Targeting Distracted Driving on Company Time
Concerned about distracted driving on company time? Well, you should be.
Whether or not an employee is in a company car, he's at work. This means that his distracted driving may be your legal responsibility. And with distracted driving causing nearly 20 percent of harmful car crashes, it's a big responsibility to bear.
Enter ZoomSafer, an application designed to help you protect your business and target distracted driving amongst your employees.
A large chunk of accident-related deaths and injuries can be attributed to cell phone usage, which is just the type of distraction ZoomSafer, and its sister application FleetSafer Vision (FSV), aim to prevent. ZoomSafer and FSV can be installed on nearly all cell phones--smart and otherwise--allowing business owners to disable texting, tweeting, and a myriad of other features while an employee is behind the wheel.
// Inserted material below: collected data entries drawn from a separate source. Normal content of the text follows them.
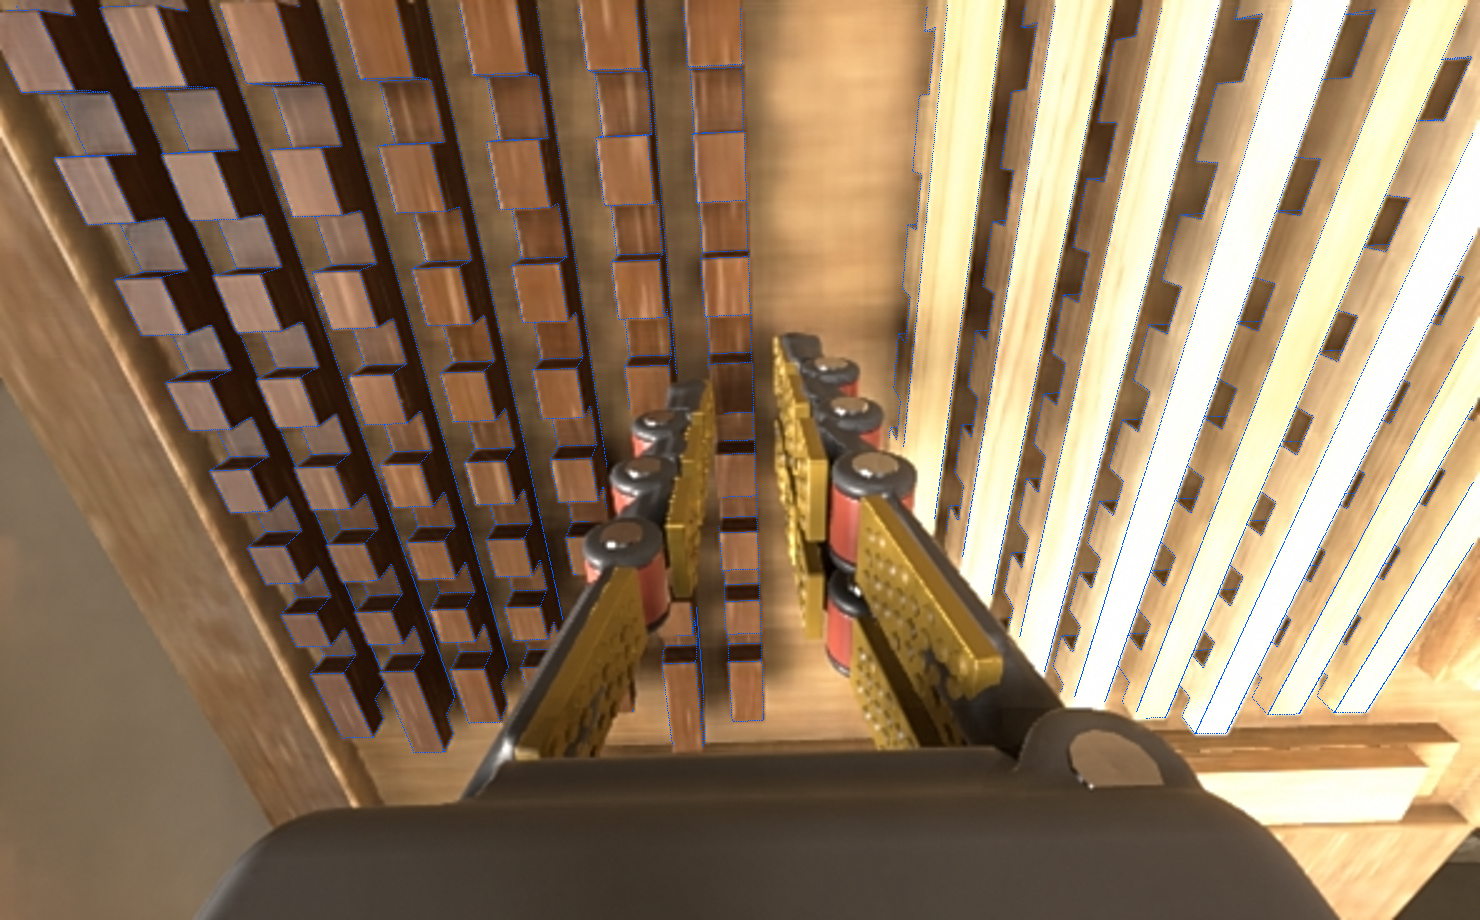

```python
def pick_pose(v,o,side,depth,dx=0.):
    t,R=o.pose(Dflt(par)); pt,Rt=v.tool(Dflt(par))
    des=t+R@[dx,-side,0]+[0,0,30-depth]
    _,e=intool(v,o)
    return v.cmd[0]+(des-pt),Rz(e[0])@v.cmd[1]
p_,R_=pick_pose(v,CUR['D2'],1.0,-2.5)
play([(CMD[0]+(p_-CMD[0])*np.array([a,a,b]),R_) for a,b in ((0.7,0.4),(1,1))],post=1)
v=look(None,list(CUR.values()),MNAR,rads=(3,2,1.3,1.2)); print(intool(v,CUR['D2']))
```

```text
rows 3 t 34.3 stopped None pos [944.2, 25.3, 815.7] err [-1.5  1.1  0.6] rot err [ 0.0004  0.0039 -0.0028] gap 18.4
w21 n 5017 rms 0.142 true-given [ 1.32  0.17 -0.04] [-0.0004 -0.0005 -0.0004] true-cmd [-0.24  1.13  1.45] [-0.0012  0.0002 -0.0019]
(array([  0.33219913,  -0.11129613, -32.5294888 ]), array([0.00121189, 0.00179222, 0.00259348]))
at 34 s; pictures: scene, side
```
It also uses GPS to determine whether employees are speeding.
If a program like ZoomSafer is not an attractive option for your business, it's still important to make sure your employees drive as distraction-free as possible. Even if your state doesn't require hands-free devices, make them mandatory. You can also monitor cell phone usage--including texts and data--via phone bills and cross-reference that information with time in the field.
The fact is that distracted driving accidents are something you can help prevent while your employees are on company time. And as for ZoomSafer, cell phones aren't going anywhere, so you might as well figure out how to integrate them safely into your business before a real problem arises.
Related Resources:
- ZoomSafer Raises $1.1 Million, Seeks To Prevent 'Distracted Driving' (TechCrunch)
- An Employer's Liability for Employee's Acts (FindLaw)
- Distracted Driving (FindLaw)
- Distracted Driving: More States Strengthen Cell Phone, Texting Laws (FindLaw's Injured)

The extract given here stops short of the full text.